Mas, em contrapartida, lá você assunta e vê o que não quer; embora encucado, com a maneira ardilosa como as pessoas praticam seus negócios, pelo viés da imoralidade.
Tudo que é tipo de xarope e garrafada feitos de cascas de madeiras e folhas de árvores se encontra lá, para curar doenças, feiuras, impotência, perda de memória, obesidade, fazer "gay" virar homem, e por aí vai.
Você quer saber de novidades políticas, ações religiosas, traições, vá à barbearia localizada na rua Ceará, entre as ruas Benedito Leite e Luís Domingues. O barbeiro é conhecido como a famosa "língua de sardão", mas muito ágil na tesoura.
Este profissional, trabalhando, é afiado para conversar sobre política, crenças e futebol, é como se estivesse fazendo uma tarefa terapêutica, tanto que o cliente dorme igual cobra de igarapé na cadeira da barbearia.
Num belo e não lembrado dia, na barbearia que não tem nome e é conhecida pelo tamanho da língua do proprietário, fala de si e de todos.
O freguês chega com um bigode daquele bem cheio, semelhante aos desses caras da equipe do descobridor dos setes mares, dizendo para o rei da tesoura que tinha R$ 2,50 para tirar o bigode, sendo que o serviço completo sai por R$ 5,00.
O barbeiro vestiu o infortunado cliente, com aquele pano tradicional, com cheiro de mofo, com concentração de suor de pescoço e sovaco, passando aquela pasta espumante na cara do indigesto freguês.
Massageando com as mãos, com aquele cheiro de incenso de igreja, sedando o paroquiano na cadeira, sempre conversando e barbeando como sogra cantando para fazer o neto dormir.

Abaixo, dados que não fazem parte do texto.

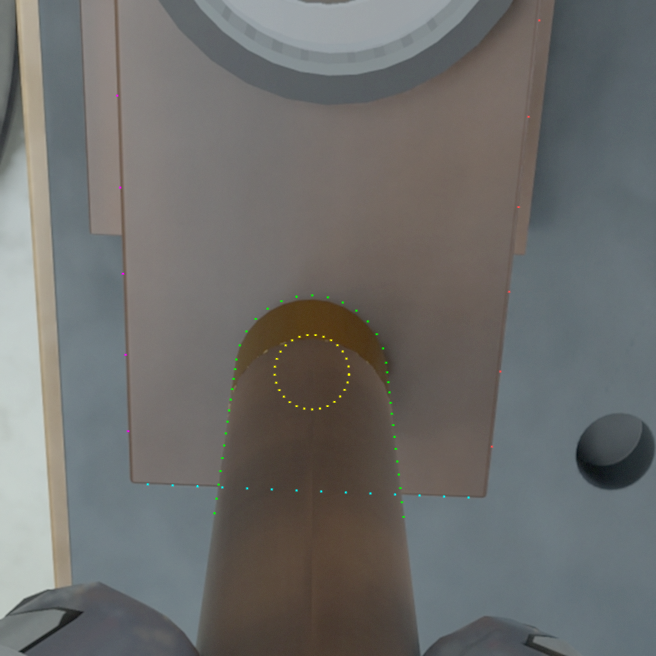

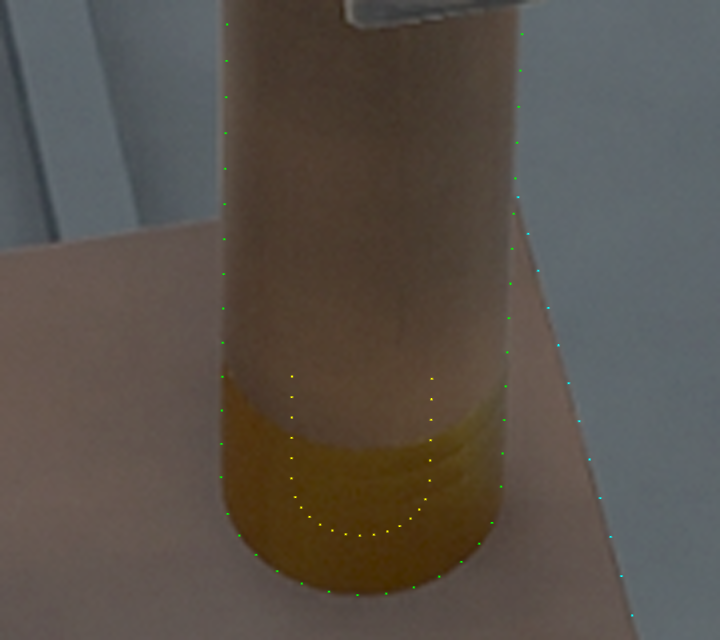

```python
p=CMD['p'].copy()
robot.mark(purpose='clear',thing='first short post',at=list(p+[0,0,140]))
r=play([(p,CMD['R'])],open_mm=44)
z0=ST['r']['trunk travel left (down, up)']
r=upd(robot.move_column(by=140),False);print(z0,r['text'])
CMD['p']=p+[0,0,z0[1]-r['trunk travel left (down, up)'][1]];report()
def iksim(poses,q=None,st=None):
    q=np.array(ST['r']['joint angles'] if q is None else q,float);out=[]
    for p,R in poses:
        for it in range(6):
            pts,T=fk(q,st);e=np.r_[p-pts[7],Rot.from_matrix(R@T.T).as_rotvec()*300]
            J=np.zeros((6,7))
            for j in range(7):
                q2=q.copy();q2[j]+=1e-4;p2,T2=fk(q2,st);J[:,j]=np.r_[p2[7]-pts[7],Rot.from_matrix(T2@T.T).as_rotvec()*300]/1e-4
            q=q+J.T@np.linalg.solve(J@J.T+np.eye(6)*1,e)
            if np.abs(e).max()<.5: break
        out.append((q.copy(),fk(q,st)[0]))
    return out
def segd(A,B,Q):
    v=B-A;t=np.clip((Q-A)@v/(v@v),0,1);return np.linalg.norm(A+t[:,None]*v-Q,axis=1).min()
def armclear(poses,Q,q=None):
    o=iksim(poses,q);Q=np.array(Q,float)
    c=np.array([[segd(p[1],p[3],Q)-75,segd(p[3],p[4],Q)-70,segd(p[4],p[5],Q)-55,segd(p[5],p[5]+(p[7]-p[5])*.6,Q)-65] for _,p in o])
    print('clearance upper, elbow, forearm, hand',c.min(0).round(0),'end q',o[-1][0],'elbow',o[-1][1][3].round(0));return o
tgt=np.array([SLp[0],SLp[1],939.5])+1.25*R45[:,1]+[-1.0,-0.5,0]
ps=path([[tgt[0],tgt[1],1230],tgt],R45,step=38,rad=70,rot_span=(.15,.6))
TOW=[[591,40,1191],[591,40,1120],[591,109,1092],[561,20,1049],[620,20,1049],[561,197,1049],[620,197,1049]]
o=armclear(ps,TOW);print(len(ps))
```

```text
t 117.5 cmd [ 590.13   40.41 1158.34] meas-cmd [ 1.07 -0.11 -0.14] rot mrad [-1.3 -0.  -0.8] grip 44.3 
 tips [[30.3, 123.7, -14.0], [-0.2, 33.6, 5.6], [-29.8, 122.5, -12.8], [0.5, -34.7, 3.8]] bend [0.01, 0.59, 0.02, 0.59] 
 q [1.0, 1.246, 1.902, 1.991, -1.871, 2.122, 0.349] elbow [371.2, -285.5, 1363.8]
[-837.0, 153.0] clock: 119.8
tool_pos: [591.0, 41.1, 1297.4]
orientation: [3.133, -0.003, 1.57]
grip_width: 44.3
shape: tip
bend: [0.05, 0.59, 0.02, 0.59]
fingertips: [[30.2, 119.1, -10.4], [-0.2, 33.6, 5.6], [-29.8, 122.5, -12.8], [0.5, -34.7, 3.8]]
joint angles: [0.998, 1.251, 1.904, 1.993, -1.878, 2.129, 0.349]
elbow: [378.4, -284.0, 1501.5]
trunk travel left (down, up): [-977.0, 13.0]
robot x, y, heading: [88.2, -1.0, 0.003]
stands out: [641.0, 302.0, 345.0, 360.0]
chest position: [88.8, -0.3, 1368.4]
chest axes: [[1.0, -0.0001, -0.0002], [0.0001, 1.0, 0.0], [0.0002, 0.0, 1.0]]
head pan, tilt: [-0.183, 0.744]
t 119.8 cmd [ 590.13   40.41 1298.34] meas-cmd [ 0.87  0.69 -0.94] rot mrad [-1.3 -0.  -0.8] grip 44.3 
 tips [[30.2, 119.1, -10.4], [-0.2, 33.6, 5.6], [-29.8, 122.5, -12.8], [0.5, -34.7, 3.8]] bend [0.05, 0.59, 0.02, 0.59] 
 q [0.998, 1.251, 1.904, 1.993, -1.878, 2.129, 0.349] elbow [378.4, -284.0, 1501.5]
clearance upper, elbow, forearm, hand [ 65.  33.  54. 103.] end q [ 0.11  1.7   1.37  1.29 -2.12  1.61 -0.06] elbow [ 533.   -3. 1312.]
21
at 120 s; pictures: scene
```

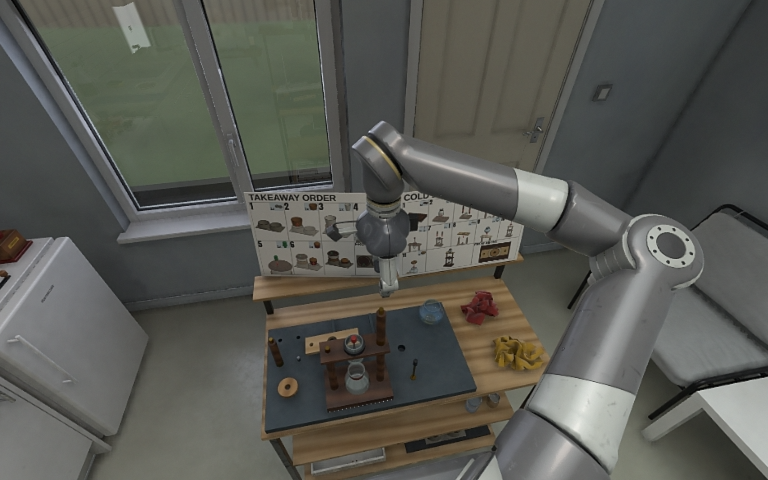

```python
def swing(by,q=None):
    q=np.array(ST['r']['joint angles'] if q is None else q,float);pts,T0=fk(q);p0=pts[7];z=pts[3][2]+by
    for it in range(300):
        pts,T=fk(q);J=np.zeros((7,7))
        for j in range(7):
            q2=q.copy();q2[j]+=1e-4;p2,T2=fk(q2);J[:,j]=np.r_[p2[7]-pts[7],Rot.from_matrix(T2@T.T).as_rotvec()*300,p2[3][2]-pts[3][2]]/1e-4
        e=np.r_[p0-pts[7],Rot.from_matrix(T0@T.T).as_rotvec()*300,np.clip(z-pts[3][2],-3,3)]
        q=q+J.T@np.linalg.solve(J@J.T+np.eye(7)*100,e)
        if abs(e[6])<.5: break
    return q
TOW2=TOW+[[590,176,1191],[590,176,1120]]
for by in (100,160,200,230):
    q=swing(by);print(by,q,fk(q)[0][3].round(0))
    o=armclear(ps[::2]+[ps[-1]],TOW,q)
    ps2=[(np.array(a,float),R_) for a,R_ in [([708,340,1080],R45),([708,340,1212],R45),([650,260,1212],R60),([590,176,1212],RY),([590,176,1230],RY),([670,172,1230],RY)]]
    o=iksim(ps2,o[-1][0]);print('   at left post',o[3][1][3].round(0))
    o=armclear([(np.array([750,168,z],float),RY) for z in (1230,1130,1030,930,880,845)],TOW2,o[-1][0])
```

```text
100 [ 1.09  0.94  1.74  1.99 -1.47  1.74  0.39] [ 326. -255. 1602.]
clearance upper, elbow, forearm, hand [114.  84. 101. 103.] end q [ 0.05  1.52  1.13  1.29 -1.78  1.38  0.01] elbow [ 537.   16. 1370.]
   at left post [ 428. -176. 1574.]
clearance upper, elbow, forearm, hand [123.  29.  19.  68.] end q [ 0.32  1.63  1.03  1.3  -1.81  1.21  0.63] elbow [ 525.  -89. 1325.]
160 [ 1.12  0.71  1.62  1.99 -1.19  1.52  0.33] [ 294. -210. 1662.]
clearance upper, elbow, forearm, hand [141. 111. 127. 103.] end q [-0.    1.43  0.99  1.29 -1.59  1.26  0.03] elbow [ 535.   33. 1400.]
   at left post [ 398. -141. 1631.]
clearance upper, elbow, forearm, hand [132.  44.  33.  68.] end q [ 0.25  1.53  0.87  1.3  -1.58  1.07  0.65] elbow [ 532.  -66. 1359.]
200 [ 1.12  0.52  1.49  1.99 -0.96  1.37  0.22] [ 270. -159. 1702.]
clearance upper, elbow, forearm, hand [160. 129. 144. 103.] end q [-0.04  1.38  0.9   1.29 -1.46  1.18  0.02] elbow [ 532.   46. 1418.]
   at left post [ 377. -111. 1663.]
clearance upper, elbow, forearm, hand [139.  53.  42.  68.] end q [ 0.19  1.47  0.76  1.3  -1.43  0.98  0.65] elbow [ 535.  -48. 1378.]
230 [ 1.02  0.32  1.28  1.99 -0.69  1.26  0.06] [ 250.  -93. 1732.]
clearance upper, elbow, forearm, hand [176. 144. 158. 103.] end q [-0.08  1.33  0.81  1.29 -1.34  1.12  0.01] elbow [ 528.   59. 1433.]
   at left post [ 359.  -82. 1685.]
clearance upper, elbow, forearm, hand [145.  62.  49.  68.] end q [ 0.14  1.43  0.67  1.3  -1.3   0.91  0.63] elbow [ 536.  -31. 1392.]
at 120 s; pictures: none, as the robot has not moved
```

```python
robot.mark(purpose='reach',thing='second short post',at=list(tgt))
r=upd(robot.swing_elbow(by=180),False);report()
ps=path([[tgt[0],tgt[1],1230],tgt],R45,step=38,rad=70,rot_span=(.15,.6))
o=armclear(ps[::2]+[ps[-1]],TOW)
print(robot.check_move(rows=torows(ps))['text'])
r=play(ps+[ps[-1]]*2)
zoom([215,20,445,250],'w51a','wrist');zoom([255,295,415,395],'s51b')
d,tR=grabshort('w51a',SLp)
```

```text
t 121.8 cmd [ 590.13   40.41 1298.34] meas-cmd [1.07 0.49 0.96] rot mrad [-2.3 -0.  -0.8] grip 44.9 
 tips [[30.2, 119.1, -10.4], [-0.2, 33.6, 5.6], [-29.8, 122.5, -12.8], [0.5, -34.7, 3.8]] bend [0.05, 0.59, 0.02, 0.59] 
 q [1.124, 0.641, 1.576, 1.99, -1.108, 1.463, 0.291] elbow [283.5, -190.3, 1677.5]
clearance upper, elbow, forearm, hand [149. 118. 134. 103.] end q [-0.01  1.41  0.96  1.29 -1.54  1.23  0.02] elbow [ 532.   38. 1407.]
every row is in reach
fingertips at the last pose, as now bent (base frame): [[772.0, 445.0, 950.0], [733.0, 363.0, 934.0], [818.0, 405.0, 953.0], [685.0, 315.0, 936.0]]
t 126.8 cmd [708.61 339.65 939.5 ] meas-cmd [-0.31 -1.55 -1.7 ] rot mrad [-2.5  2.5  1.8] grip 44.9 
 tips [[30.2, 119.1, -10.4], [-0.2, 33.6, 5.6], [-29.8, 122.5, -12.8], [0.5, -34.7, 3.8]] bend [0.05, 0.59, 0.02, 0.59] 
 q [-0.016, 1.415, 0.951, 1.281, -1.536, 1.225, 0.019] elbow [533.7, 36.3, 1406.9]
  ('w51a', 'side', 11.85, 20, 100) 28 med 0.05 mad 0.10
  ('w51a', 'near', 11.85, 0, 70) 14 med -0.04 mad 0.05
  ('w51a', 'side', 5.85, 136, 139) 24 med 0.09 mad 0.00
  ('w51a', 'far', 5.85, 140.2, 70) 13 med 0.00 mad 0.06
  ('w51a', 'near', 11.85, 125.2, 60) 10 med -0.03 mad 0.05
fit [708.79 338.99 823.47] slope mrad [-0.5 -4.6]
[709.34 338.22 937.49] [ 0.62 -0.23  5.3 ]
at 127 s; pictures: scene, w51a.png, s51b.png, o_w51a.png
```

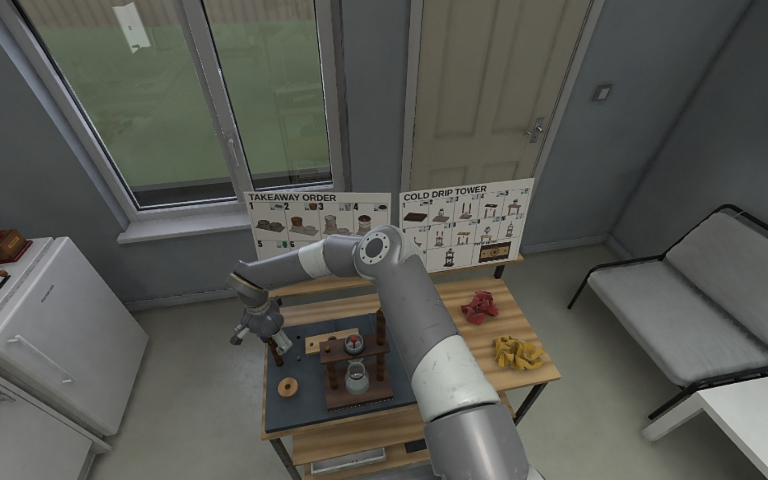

Quando terminou o trabalho, acordou seu cliente. O depilado, olhando para o espelho, espantando-se pelo que viu, perguntou: "Que diabo é isso, só uma banda do bigode?!". "Sim, senhor".
"É correspondente somente ao valor de Dois e Cinquenta, tão logo consiga o restante completaremos o trabalho de retirada do resto de seu bigode", informou solenemente o experiente barbeiro.
"Oxente! Você não tem coração?!", choramingou o cliente. "Não. Barbeiro é como ortopedista, tira só o que é necessário, no retorno se conclui os serviços. Dependendo muito do estado espiritual do cliente".
- Quer dizer que aqui se faz qualquer negócio? Alongou o infeliz.
- Por enquanto, sim. A tendência é de piorar.
"O barbeiro nos deixa de cara limpa, nos deixa apresentáveis".
Tenha um ótimo domingo.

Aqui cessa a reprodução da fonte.